The same logic applies to your Apple laptop’s internal hard drive. If you find your laptop is having trouble accessing your hard drive, are feeling brave of heart, and have access to a set of Phillips head screwdrivers and a known-good hard drive cable (say, from a friend who has the same laptop), try swapping the good hard drive cable into your laptop and test from there. If you don’t feel like opening multiple computers and poking around, bring your laptop to an Apple Store’s Genius Bar or Apple Authorized Service Provider in your area, and they should be able to resolve the problem quickly and without too much fuss.
The thrill of the spill
As good as the intentions of the UC Berkeley student body may have been, accidents did happen and sometimes they involved various fluids spilling into their otherwise-beloved MacBooks and damaging the logic board. In one instance, we never did get an explanation as to how a bottle of shampoo exploded inside a backpack and took most of a MacBook Pro down with it. In the end, we simply dubbed that machine the “Shamputer” and its tale became both a legend and a warning.

If you believe you’ve spilled anything (water, soda, trendy energy drink, etc.) on your Apple notebook, shut it down immediately, lest you continue short-circuiting your computer and thus blasting small holes through its components. Just because your computer works for a while after you’ve spilled liquid on it doesn’t mean you’re in the clear. Damage from liquid spills start out small and difficult to diagnose, and then over time spreads to become larger functional issues.

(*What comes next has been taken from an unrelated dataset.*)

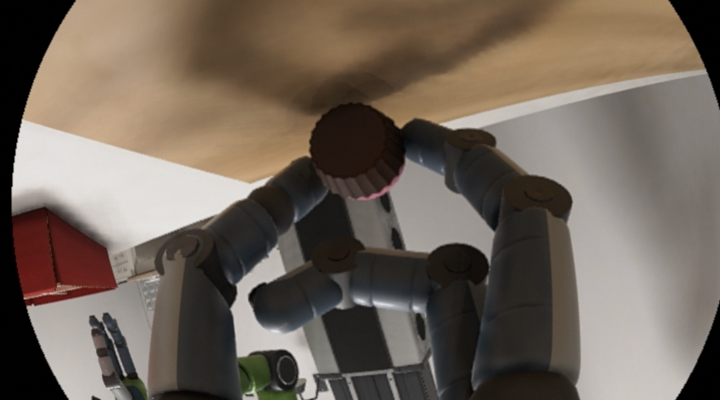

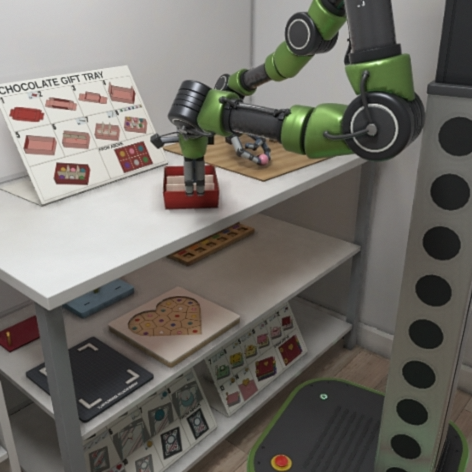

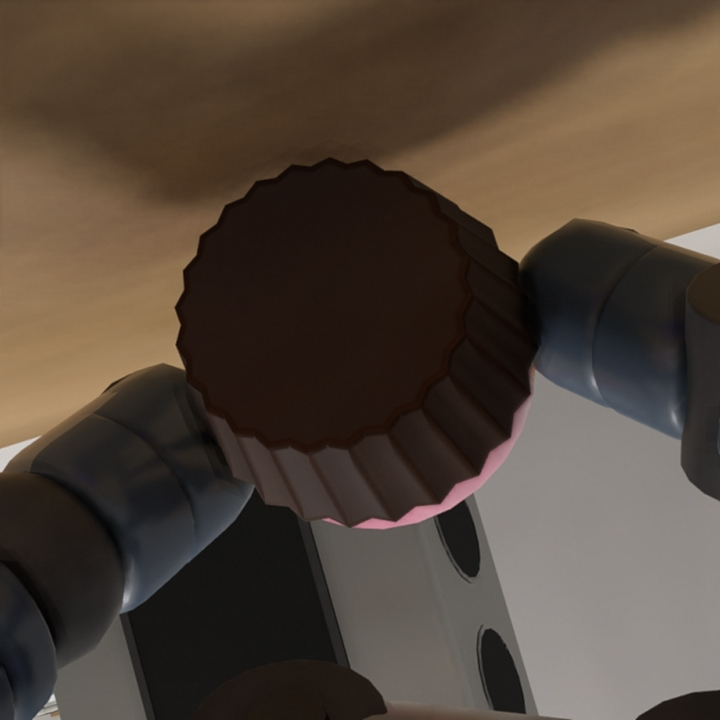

The best thing to do in this case is to take your Mac to an Apple-authorized service center. But if you are feeling handy and are OK with voiding your AppleCare warranty, you can clean your computer yourself. Unplug it, open it up, and disconnect the battery and all connections to the logic board. Then sit the open computer by a fan while gently scrubbing all sections of the logic board with cotton swabs and isopropyl alcohol. Clean both the top and bottom of the logic board if possible, then let the exposed MacBook dry in the path of the fan overnight before piecing everything back together and turning the computer back on. With any luck, the crisis will be over.
Take care
The tech shop window is gone, and the undergrads need to become better at lying about what happened to their computers (hint: if the scent of Pabst Blue Ribbon wafts from the inside of a MacBook Pro that won’t turn on, it probably didn’t break on its own), but the main lesson remains: Take care of your Mac and it’ll take care of you.